袴田は裁判において一貫して無罪を主張したが、1968年9月11日、静岡地裁が死刑を宣告。勿論弁護側は控訴したが、1976年5月18日、東京高裁が控訴棄却。そして1980年12月12日、最高裁判所で刑が確定してしまった。
収監
その後、長きに渡って彼は死刑囚として収監されていた。
2003年3月10日、当時衆院議員であった保坂展人氏や弁護団と面会した際には、「国を相手に勝訴し、5億円の賠償金を手に入れたと思い込む」「『袴田巌』を吸収(?)した『全能の神』を自称する」「姉を偽者として疑う」等の拘禁症状が見られたとのこと。
釈放
2度に渡る再審請求の末、2014年3月27日、静岡地裁が再審開始・死刑及び拘置執行停止を決定。東京拘置所から47年7ヶ月振りに釈放された。
釈放理由については、同年の第2次請求審において、犯人が着ていたとされたシャツについた血液のDNA型が「袴田元被告と一致しない」との鑑定結果が発表され、唯一ともいえる「物証」が否定されたことが決め手となったため。
そもそも証拠とされた衣服もサイズが全く合っておらず、ズボンに至っては腿の部分までしか穿けないという有様だった。
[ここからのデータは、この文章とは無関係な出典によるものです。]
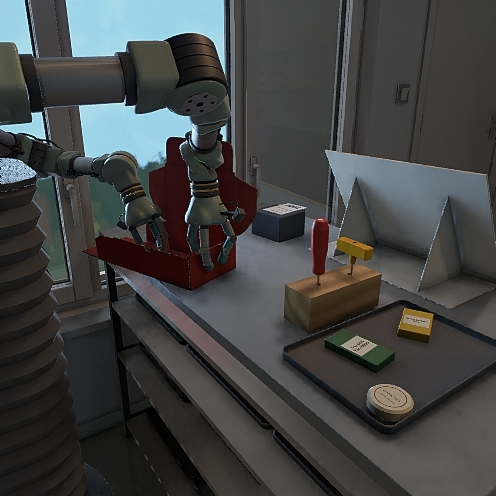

その後は入院を通し、長年の拘置所生活による拘禁反応症状などの治療を受け、48年振りとなる同年5月27日、ようやく故郷・浜松市に帰還。地元病院でさらに治療を受けた後、7月に退院。姉宅で静かな生活を送る様になった。
再審開始
しかし、釈放されたとは言え、名義上では死刑囚。汚名を晴らす為の戦いは続いた。
静岡地検は2014年3月31日、再審開始決定について東京高裁に即時抗告。
2018年、1度同高裁が再審開始を認めない決定を出したが、拘置執行停止取消は免れた。それに対抗して弁護側が特別抗告し、最高裁は2020年、高裁の決定を取消・差し戻した。
遂に出た無罪判決
それから4年後の2024年9月26日、静岡地裁において行われた再審で遂に無罪判決が下された。死刑確定者に対する再審による無罪は、島田事件以来35年振りであり、WW2終戦より5例目となった。
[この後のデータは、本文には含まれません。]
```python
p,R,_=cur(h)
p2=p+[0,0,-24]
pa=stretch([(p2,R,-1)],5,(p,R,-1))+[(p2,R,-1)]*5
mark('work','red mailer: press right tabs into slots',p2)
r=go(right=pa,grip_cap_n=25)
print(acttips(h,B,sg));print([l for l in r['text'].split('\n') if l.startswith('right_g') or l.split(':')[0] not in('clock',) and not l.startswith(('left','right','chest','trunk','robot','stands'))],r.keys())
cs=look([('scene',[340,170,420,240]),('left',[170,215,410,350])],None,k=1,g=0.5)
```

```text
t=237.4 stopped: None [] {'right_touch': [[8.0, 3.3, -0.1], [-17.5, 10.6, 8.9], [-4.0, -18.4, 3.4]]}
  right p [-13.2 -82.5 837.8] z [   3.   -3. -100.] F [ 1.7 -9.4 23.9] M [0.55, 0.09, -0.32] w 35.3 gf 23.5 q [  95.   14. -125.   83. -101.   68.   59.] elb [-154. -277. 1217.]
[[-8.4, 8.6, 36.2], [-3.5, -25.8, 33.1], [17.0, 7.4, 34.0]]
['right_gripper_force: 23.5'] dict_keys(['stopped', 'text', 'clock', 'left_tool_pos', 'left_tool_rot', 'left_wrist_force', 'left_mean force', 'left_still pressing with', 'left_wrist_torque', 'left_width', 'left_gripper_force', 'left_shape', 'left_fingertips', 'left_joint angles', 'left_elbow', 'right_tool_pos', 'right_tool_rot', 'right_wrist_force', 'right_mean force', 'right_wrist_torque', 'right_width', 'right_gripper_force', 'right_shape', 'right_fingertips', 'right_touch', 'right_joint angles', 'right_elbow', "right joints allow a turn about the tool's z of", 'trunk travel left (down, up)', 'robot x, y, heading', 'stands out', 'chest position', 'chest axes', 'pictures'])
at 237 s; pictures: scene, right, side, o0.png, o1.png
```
判決において、「5点の衣類」の共布と血痕の他、唯一証拠採用された検察官調書等全てが「捜査機関によって捏造されたもの」と断定された。
これに対して最高検察庁の畝本直美検事総長は「間違いなく袴田が犯人なのに無罪なのは遺憾。とはいえこれ以上犯罪も起こせないだろうから控訴しない」という前代未聞の暴言を言い放った。
これに対し、静岡県警察本部はコメントを発表し「袴田さんが長きにわたって法的地位が不安定な状況に置かれてきたことについて申し訳なく思っています」と語った。
これに伴い、法律に基づいて刑事補償金が政府から支給されることとなった(1日当たり1万2,500円×365日×収監期間48年分の計算となり、約2億1,900万円前後)。